Here's a demonstration in of how @gung's answer applies in logistic regression.

First, a function for simulating data and printing logistic regression summaries using continuous and binned versions of the predictor. Outcome probability is a function of the uniformly distributed predictor. Change n to suit your sample size and runif to suit your theoretical distribution if you like.

thesims=function(n=30,seed=1){set.seed(seed);marks=runif(n,0,100)
admitted=rbinom(n,1,marks/100);binned=c();for(i in 1:n)
{if(marks[i]<10){binned[i]=1}else if(marks[i]<20){binned[i]=2}else
if(marks[i]<80){binned[i]=3}else if(marks[i]<90){binned[i]=4}else{binned[i]=5}}
print(summary(glm(admitted~marks,family='binomial'))$coef[2,3:4]) summary(glm(admitted~binned,family='binomial'))$coef[2,3:4]}

With the default $n=30$ and set.seed(1), the continuous predictor is clearly significant $(z=2.77,p=.006)$, but the binned predictor is very far from it $(z=.01,p=.994)$. This is a pretty extreme difference, but all other seeds will still produce a weaker result for the binned predictor.
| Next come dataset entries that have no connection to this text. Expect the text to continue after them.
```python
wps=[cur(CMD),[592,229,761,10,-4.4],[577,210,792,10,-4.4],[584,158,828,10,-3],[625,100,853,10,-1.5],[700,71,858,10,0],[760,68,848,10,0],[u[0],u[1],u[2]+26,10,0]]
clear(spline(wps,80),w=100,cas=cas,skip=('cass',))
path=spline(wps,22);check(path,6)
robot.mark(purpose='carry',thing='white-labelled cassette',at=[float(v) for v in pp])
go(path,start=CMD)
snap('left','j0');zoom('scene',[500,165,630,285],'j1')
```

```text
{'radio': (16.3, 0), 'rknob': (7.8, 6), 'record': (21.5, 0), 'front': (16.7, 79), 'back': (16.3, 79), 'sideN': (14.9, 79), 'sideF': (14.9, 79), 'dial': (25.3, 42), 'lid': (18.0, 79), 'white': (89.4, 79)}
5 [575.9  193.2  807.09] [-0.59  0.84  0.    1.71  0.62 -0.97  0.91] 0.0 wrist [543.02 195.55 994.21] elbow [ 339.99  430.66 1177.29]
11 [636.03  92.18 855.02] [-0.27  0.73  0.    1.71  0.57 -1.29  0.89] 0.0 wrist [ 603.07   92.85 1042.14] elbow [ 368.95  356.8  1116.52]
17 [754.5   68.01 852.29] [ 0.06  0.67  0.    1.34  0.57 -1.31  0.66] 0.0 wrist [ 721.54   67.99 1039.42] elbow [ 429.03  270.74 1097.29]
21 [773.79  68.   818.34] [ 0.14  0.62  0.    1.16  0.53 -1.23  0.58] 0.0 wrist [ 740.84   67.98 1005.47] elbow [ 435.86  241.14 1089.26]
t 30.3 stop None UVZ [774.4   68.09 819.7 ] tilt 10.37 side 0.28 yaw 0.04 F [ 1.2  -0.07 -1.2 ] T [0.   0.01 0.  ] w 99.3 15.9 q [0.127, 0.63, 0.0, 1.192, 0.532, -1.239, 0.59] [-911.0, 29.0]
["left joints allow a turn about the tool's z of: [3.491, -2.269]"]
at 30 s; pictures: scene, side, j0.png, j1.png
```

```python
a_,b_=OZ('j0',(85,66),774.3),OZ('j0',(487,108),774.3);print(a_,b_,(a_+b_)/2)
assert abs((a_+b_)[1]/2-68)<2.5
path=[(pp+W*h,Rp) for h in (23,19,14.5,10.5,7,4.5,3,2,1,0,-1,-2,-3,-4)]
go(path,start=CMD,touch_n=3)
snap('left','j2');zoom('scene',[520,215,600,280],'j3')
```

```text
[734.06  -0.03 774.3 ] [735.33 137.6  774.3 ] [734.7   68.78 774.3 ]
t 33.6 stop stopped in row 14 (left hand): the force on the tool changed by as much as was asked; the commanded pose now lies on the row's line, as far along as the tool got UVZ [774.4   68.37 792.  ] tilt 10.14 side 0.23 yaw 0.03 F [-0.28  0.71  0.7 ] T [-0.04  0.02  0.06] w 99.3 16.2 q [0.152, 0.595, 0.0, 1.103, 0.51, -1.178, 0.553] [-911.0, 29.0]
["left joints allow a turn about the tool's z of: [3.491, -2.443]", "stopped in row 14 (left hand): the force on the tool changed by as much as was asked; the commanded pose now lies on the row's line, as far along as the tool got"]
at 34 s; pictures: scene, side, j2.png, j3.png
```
Here's a way of visualizing the difference in the same simulated data as above. With continuous data:

require(ggplot2);ggplot(data.frame(marks,admitted),aes(x=marks,y=admitted))+
scale_x_continuous('Marks')+scale_y_continuous('Probability of admission',lim=0:1)+
geom_point(position=position_jitter(width=0,height=.04))+
stat_smooth(method='glm',family='binomial')

Things look as they should...but with binned data:

ggplot(data.frame(admitted,binned),aes(x=binned,y=admitted))+
scale_x_continuous('Binned marks')+scale_y_continuous('Probability of admission',lim=0:1)+
geom_point(position=position_jitter(width=0,height=.04))+
stat_smooth(method='glm',family='binomial')

Fitted probabilities of zero or one are bad news. Again, this is an extreme example, but you will generally find wider confidence bands with binned data. This is to be expected because you're effectively throwing away useful information by binning.